With up to 90 percent of a station’s viewership coming from pay television platforms, a lengthy standoff can destroy a station’s primary source of income: advertising revenue.

To protect themselves, television station owners are retaliating by threatening providers with the loss of all of their stations across the country, not just one or two. The resulting subscriber uproar could prove politically difficult and threaten customer relationships with providers. The more stations a company controls, the bigger the threat it can pose to Comcast, DirecTV, AT&T and other national providers.

KTVITribune is not alone bulking up the number of stations they own and control. Last month Gannett nearly doubled its portfolio from 23 to 43 stations with the acquisition of Belo’s TV stations for $1.5 billion in cash and agreeing to cover $715 million in accumulated debt.
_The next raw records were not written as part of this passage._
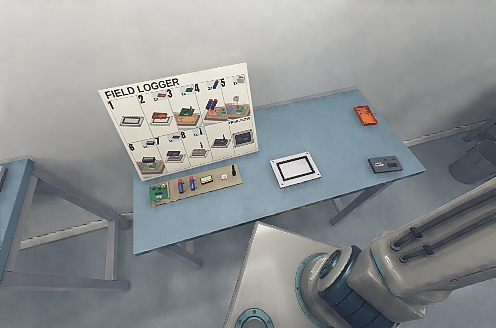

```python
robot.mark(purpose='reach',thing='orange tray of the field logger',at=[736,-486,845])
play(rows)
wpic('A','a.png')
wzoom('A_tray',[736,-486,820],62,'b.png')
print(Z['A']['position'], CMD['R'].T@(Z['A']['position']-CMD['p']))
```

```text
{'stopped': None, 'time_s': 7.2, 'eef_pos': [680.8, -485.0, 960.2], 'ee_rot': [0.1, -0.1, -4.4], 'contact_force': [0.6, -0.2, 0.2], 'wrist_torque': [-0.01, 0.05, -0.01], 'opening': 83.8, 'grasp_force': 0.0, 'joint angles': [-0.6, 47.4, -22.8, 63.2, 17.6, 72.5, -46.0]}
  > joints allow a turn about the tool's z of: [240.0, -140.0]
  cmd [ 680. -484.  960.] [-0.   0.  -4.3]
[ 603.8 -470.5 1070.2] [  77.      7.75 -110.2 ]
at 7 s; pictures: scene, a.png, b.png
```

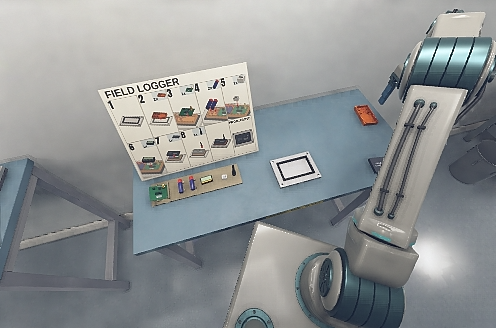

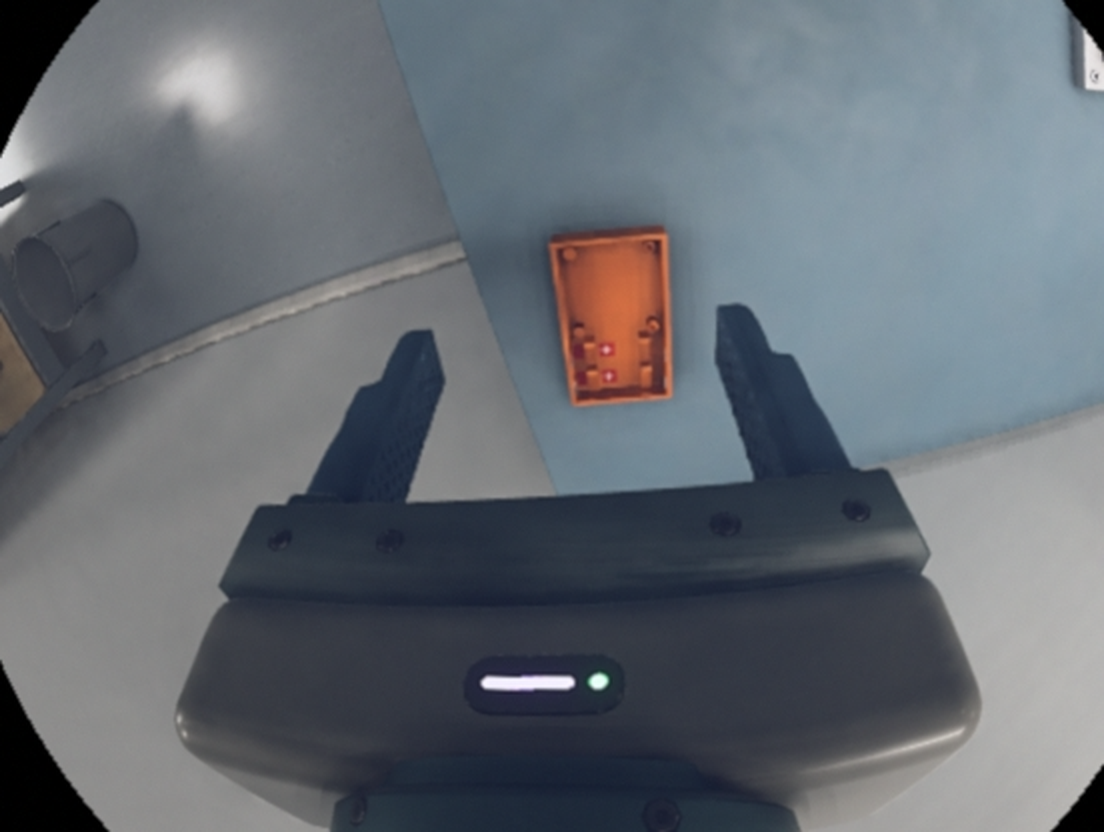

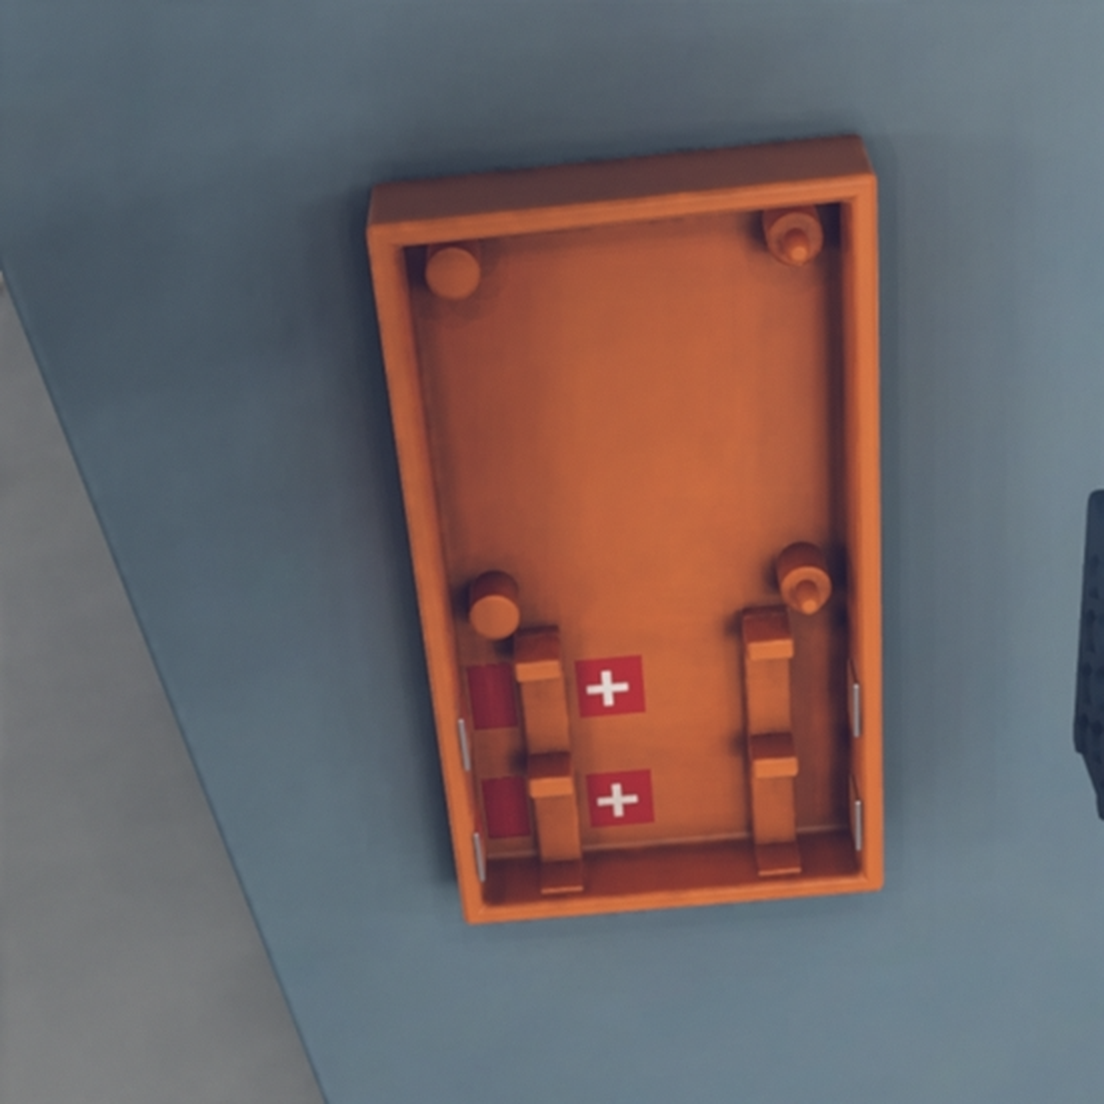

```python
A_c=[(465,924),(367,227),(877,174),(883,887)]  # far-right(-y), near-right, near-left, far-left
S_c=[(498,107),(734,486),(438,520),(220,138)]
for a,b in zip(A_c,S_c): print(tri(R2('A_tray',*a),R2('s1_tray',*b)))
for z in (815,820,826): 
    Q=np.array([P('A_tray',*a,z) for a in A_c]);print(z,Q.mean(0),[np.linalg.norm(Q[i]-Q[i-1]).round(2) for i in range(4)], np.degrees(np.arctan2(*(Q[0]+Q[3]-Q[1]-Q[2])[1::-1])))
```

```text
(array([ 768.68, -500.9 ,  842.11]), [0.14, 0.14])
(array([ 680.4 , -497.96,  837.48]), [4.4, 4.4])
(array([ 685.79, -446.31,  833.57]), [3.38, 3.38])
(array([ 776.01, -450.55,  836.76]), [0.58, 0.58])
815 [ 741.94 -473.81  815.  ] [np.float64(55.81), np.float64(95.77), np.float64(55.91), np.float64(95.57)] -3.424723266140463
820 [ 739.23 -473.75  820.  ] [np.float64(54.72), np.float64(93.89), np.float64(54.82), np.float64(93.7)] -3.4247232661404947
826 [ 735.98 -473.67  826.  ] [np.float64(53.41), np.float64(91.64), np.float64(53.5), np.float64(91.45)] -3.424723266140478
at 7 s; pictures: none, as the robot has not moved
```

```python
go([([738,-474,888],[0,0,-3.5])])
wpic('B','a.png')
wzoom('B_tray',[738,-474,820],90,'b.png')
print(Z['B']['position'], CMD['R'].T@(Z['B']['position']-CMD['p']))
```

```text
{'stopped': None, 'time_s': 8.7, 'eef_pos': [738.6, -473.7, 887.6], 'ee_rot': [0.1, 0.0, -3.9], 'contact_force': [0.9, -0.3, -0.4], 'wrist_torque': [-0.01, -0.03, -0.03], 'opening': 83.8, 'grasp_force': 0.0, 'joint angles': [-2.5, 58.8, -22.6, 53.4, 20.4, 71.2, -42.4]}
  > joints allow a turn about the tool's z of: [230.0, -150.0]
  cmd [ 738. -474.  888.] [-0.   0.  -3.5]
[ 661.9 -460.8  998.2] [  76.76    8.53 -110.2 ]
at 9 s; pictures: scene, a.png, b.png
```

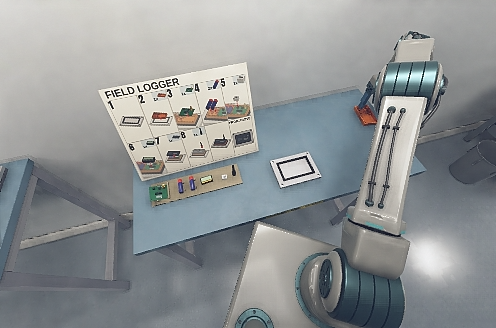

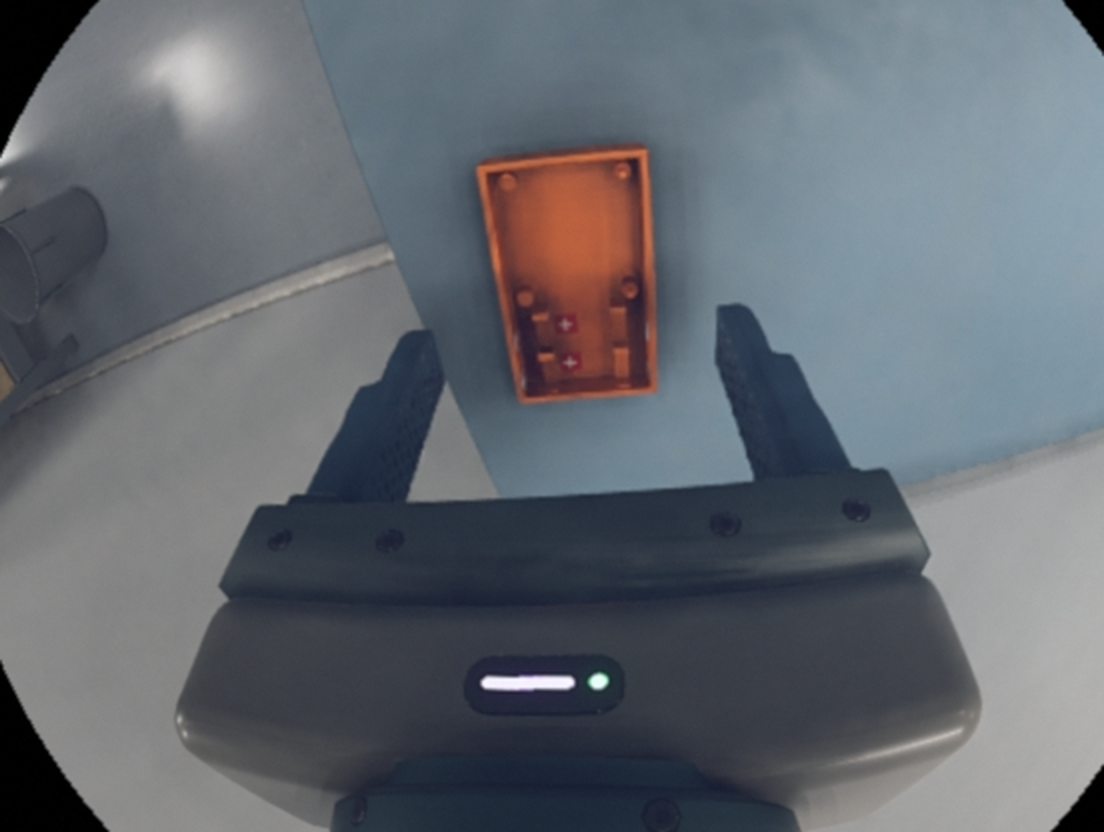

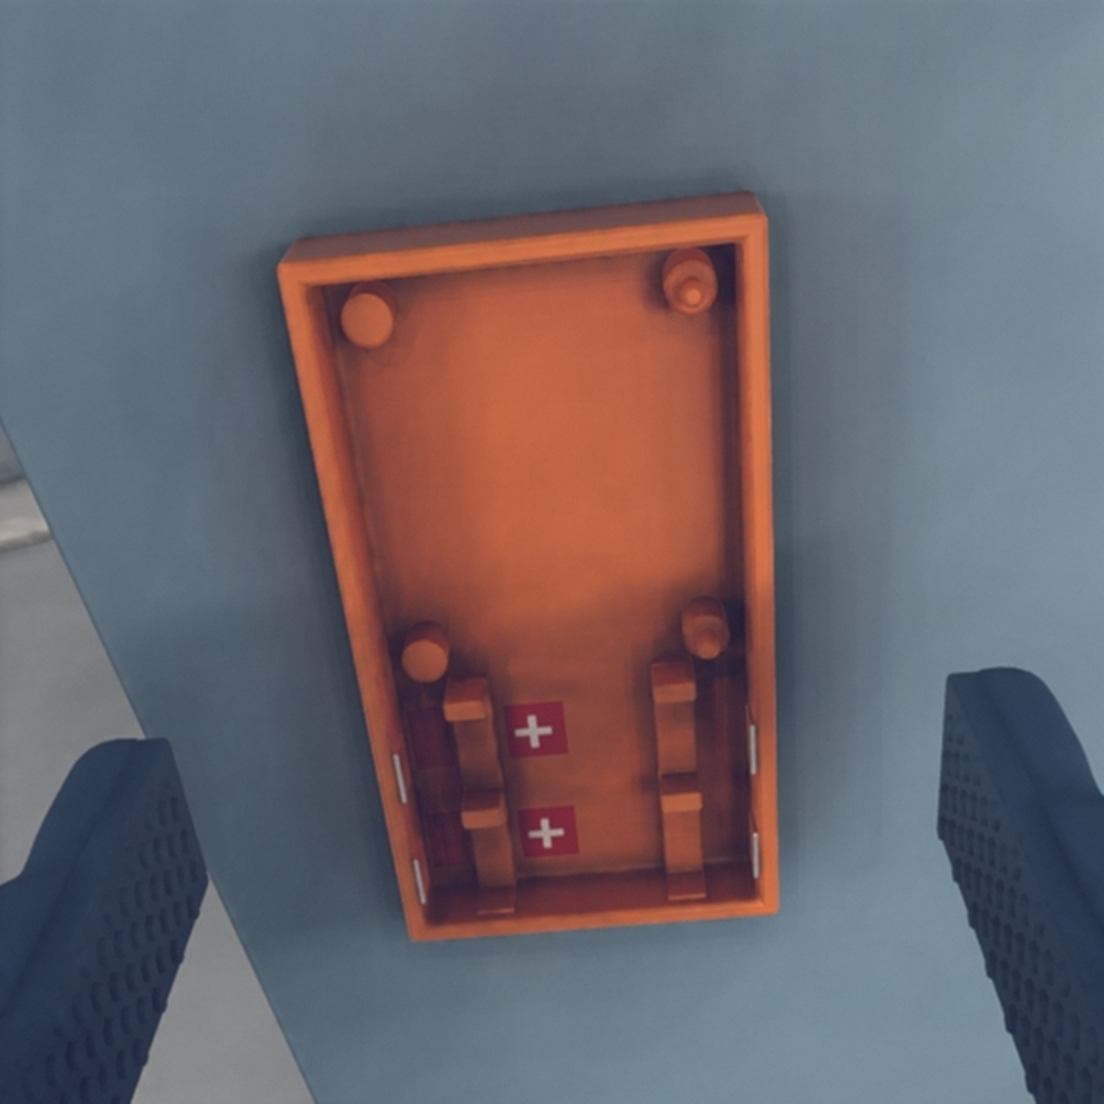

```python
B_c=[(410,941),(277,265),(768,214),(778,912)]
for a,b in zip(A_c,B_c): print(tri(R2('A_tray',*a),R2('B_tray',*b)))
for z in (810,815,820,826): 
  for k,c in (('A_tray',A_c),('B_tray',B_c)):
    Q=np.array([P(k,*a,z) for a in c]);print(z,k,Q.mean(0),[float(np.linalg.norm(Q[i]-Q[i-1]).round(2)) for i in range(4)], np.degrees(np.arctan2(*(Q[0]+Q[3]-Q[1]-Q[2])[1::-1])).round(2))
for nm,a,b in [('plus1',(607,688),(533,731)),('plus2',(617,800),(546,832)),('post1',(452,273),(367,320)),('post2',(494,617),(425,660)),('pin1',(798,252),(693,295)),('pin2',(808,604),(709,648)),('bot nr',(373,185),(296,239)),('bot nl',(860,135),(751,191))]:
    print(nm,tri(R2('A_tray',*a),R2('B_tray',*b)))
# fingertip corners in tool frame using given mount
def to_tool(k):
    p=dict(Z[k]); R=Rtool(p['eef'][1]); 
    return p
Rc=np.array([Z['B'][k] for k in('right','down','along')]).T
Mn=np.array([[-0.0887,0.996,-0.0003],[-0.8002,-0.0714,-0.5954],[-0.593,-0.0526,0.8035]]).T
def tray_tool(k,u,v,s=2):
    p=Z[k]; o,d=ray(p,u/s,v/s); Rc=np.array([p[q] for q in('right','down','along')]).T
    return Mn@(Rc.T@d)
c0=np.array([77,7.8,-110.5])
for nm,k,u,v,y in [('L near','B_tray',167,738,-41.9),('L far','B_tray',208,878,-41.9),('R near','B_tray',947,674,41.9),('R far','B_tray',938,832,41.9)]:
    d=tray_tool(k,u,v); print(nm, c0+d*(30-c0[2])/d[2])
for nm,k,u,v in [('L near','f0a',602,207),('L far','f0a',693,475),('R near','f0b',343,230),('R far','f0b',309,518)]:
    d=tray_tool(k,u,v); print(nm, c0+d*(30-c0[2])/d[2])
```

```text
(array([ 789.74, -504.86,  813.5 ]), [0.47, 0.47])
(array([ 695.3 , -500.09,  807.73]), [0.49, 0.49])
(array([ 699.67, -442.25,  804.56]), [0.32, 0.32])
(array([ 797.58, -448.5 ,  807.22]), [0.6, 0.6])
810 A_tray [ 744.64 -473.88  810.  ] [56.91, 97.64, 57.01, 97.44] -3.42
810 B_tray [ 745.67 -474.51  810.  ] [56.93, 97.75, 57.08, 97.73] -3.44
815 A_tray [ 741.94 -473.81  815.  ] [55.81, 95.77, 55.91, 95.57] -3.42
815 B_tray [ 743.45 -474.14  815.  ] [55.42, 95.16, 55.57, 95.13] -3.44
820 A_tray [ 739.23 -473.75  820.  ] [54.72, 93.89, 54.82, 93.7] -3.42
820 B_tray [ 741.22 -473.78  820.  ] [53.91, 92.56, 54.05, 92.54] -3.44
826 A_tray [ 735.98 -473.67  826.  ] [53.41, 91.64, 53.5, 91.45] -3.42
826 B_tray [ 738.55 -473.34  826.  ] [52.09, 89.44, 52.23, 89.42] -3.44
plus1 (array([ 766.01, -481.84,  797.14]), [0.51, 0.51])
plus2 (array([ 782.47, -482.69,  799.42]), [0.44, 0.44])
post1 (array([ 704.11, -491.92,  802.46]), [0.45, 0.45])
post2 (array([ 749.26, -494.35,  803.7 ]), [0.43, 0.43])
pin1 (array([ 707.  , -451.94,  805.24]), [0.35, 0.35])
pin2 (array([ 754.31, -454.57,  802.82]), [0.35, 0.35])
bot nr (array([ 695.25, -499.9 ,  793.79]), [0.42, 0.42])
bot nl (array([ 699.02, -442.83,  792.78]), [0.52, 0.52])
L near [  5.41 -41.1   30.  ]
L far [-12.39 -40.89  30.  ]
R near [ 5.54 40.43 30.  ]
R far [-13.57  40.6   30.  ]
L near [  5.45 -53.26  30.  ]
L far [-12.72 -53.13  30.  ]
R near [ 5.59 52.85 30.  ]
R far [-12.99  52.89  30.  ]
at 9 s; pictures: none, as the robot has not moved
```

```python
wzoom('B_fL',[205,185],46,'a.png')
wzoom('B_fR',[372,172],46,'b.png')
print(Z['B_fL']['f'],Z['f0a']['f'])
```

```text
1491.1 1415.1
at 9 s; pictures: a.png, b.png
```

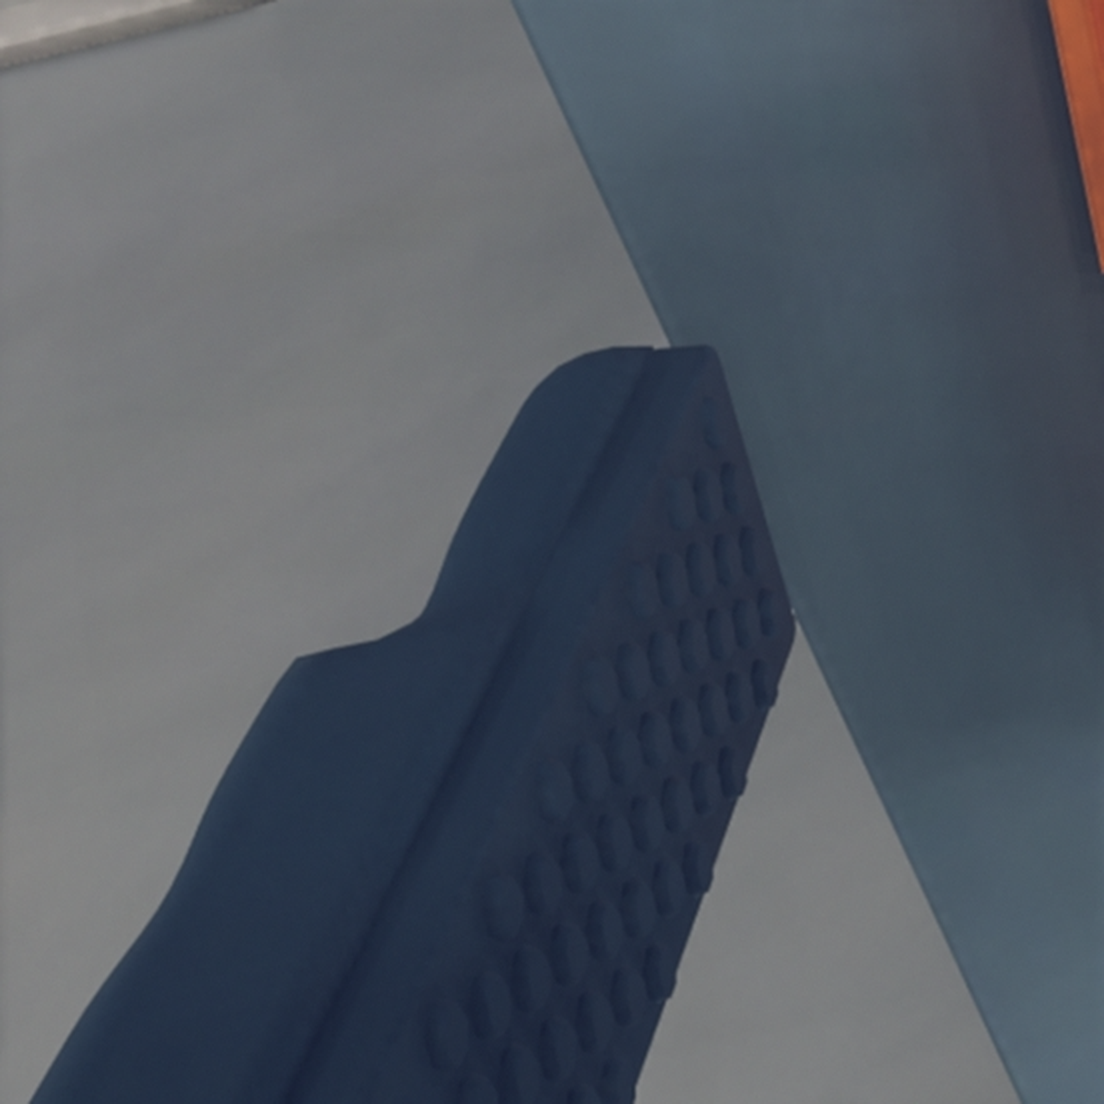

Sinclair Broadcast Group, already the largest local TV station owner in the country, has gotten even larger with the purchase of four TV stations owned by Titan TV Broadcast Group. If the deal is approved, Sinclair will own 140 stations in 72 markets. In some cities, Sinclair will nominally own or control up to five local stations.

Sinclair management is well-known for injecting conservative political viewpoints into local newscasts and programming decisions. In 2004, two weeks before the presidential election, Sinclair ordered all of its television stations to air propaganda critical of Democratic candidate John Kerry. Later that year, Sinclair ordered its ABC affiliated stations not to broadcast a “Nightline” episode about soldiers killed in the Iraq war, fearing it would turn the public against the war.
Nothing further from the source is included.